Our discussions revealed (unsurprisingly) that we all came to this question with different examples, assumptions, and solutions. Some people rejected the idea that zero-sum problems ever actually exist and suggested that reliance on the framework and use of the term can be damaging to environmental governance. Not just because it is an overly constrained view of how tradeoffs actually work, but because the language of zero-sum necessarily creates a combative stance that can impede collaboration and creative thinking. Others suggested that for some environmental concerns, the zero-sum framework was actually underused. That is, we might reach better results if we confront the actual tradeoffs. What work does it do to label environmental problems a zero-sum game? In this case, climate change and biodiversity protection served as key examples. Maybe we do need to emphasize that you can’t have your cake and eat it too. Building that hospital will indeed lead to the extinction of a species. Putting the conundrum in stark terms might help highlight the need for embracing the principle of in dubio pro natura (when in doubt act in favor of nature). Most of us agreed, however, that when we see the zero-sum rhetoric or when we use it ourselves, we aren’t really talking the language of economists. We are taking their term and simplifying it (taking a complex topic from another discipline and simplifying it for our use is something we legal academics are good at). But more than that, we realized that we aren’t actually the ones using this term. In fact, it is not heavily used in the legal academy. It is used in the media, though, and by politicians.

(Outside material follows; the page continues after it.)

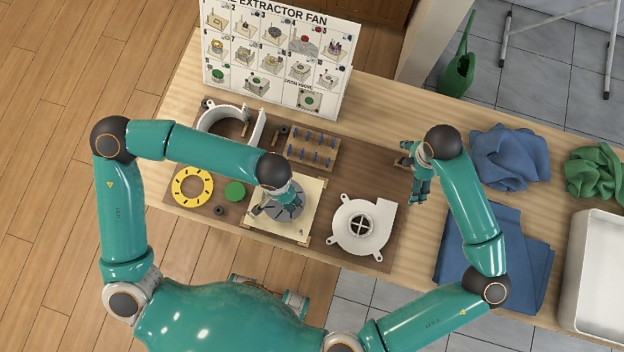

This chart shows an increase use of the phrase “zero-sum” in books first appearing around 1940 and increasingly used since then with a tapering off beginning in 2000. However, overall there is not a high frequency of use of the phrase. Zero-sum Environmentalism did not appear often enough to be plotted with google’s ngram function. What would be more interesting is to chart this phrase in speeches, academic publications, and news articles, but well … I don’t know how to do that.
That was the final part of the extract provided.